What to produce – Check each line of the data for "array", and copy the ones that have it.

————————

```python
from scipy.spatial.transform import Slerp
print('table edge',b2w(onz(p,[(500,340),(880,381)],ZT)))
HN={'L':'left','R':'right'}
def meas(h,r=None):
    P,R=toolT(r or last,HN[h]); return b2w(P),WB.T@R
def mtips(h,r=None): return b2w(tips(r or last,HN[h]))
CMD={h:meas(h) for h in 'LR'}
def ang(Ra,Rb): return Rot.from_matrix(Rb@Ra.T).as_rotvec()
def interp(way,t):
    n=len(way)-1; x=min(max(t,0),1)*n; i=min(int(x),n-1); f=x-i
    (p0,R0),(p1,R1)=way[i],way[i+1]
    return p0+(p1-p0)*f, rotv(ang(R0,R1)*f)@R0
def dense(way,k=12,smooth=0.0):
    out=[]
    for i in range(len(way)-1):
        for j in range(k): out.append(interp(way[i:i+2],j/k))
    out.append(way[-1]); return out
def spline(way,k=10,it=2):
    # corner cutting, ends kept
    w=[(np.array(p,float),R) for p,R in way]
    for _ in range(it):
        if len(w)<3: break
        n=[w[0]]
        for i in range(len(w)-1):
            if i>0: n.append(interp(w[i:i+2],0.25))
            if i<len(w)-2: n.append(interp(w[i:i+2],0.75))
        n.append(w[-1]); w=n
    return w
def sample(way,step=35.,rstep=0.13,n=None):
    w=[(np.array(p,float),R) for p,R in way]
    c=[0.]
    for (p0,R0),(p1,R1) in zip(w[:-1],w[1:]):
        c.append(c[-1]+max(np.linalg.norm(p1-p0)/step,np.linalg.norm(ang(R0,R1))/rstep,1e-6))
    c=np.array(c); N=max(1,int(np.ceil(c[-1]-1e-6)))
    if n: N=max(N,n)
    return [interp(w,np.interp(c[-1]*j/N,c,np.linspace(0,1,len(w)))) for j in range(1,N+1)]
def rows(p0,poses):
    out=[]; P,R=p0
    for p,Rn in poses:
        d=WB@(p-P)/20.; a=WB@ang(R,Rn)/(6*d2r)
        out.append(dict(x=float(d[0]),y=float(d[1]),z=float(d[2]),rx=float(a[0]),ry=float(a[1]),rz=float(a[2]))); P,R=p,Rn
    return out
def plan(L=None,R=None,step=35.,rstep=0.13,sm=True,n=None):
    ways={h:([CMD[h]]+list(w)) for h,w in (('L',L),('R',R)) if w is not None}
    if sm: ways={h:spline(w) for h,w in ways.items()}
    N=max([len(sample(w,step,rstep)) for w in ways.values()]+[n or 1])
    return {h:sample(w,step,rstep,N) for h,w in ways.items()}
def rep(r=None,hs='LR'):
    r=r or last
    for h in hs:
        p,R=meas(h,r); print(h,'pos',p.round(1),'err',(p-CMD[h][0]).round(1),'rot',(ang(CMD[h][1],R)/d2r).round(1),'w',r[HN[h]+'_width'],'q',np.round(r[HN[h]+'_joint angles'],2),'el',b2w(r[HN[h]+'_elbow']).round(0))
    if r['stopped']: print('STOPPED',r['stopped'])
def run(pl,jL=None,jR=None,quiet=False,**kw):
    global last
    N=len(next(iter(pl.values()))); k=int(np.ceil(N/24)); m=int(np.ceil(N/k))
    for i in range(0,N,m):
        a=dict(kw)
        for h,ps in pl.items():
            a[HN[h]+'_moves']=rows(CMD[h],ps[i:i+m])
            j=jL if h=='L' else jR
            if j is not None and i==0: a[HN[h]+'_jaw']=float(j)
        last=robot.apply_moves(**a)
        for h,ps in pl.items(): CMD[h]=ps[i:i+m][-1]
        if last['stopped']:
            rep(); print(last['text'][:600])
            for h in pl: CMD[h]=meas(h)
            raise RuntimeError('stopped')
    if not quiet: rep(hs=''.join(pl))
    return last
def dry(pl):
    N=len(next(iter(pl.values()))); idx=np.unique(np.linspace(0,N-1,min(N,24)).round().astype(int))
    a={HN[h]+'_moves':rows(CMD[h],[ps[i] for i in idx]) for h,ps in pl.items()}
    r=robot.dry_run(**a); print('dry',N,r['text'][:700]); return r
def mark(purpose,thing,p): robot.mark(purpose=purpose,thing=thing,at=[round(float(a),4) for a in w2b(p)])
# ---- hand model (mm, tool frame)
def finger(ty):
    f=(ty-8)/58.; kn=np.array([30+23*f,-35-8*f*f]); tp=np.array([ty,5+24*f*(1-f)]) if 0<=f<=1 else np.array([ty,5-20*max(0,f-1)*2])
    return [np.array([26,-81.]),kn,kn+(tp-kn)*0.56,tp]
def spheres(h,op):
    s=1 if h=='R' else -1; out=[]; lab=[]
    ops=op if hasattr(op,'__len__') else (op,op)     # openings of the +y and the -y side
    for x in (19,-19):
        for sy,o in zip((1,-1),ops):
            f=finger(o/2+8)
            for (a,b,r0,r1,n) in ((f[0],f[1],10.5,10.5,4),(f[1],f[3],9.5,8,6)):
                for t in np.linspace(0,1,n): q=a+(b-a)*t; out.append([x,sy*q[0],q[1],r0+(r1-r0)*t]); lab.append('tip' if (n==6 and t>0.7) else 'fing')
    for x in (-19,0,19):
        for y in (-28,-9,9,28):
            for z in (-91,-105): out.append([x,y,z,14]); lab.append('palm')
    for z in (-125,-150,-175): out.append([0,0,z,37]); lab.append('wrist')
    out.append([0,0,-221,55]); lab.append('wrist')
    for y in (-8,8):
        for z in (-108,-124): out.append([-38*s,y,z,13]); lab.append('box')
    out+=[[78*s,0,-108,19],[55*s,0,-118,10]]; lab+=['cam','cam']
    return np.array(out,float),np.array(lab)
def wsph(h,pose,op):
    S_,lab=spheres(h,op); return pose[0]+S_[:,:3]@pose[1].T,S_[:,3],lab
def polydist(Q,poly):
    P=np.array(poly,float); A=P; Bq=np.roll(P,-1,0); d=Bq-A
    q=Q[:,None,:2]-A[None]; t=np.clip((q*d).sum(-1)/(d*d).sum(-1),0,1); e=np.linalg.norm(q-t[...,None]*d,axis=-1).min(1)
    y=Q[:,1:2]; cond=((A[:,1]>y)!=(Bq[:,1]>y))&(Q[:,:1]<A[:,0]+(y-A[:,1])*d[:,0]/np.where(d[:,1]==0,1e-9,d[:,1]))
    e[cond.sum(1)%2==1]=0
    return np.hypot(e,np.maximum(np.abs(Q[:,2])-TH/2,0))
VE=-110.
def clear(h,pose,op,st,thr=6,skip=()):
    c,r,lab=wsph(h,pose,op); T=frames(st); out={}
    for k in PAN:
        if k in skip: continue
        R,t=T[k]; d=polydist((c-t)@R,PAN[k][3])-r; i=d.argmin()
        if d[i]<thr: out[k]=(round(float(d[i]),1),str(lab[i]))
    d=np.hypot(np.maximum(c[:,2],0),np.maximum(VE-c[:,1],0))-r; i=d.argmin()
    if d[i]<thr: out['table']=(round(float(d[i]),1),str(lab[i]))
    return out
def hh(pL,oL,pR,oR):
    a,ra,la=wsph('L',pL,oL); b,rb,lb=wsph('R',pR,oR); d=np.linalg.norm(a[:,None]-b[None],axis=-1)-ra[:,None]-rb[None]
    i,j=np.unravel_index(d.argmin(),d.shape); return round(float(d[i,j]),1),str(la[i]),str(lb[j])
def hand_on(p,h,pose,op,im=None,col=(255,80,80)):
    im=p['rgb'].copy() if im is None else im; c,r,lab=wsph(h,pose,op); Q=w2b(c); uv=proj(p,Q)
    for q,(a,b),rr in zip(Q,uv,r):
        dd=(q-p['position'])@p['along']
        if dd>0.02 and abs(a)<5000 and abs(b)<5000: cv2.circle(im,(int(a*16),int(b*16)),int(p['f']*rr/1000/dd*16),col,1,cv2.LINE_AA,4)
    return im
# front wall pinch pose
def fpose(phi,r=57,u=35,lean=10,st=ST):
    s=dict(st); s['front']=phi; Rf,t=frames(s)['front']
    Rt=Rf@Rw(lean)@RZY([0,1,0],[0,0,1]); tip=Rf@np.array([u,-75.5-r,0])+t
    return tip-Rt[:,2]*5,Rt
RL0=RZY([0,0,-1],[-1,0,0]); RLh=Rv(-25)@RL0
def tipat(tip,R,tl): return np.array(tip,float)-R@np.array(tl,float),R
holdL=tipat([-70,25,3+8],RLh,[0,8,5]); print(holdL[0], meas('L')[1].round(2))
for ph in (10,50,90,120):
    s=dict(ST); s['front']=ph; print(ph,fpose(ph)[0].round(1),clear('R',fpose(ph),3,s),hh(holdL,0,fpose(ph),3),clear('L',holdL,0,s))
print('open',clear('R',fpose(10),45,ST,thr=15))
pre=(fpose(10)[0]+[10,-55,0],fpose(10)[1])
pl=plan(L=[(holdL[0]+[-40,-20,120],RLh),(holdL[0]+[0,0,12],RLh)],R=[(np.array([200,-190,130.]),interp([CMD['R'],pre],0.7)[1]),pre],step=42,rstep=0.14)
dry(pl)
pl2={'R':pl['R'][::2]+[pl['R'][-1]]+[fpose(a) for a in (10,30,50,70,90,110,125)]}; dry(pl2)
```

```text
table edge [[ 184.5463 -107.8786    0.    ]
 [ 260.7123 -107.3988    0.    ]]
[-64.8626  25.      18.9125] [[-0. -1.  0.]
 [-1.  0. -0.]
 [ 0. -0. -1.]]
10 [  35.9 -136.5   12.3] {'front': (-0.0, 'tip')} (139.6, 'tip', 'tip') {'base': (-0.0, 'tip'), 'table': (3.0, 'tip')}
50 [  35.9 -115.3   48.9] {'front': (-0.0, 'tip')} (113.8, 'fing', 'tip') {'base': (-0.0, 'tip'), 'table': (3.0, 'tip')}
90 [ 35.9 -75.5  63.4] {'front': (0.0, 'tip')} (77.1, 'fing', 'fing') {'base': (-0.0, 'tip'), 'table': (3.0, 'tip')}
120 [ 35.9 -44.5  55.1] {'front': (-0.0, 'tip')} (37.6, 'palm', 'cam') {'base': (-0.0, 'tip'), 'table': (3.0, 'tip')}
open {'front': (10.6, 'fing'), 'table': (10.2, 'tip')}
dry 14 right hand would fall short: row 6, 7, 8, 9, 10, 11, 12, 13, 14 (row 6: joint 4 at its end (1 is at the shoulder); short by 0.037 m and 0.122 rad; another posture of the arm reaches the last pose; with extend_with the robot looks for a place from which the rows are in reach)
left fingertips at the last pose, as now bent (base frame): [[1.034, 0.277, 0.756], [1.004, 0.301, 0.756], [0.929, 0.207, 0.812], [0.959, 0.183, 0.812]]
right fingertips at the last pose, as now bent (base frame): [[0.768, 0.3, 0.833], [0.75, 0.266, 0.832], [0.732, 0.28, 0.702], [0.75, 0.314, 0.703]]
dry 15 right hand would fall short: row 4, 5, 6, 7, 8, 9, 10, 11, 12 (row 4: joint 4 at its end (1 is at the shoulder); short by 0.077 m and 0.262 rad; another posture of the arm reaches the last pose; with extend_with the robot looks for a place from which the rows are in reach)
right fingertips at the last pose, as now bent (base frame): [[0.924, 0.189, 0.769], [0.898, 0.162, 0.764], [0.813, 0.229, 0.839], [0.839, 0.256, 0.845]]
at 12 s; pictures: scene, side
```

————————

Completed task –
    w=[(np.array(p,float),R) for p,R in way]
    w=[(np.array(p,float),R) for p,R in way]
    c=np.array(c); N=max(1,int(np.ceil(c[-1]-1e-6)))
    f=(ty-8)/58.; kn=np.array([30+23*f,-35-8*f*f]); tp=np.array([ty,5+24*f*(1-f)]) if 0<=f<=1 else np.array([ty,5-20*max(0,f-1)*2])
    return [np.array([26,-81.]),kn,kn+(tp-kn)*0.56,tp]
    return np.array(out,float),np.array(lab)
    P=np.array(poly,float); A=P; Bq=np.roll(P,-1,0); d=Bq-A
    Rt=Rf@Rw(lean)@RZY([0,1,0],[0,0,1]); tip=Rf@np.array([u,-75.5-r,0])+t
def tipat(tip,R,tl): return np.array(tip,float)-R@np.array(tl,float),R
pl=plan(L=[(holdL[0]+[-40,-20,120],RLh),(holdL[0]+[0,0,12],RLh)],R=[(np.array([200,-190,130.]),interp([CMD['R'],pre],0.7)[1]),pre],step=42,rstep=0.14)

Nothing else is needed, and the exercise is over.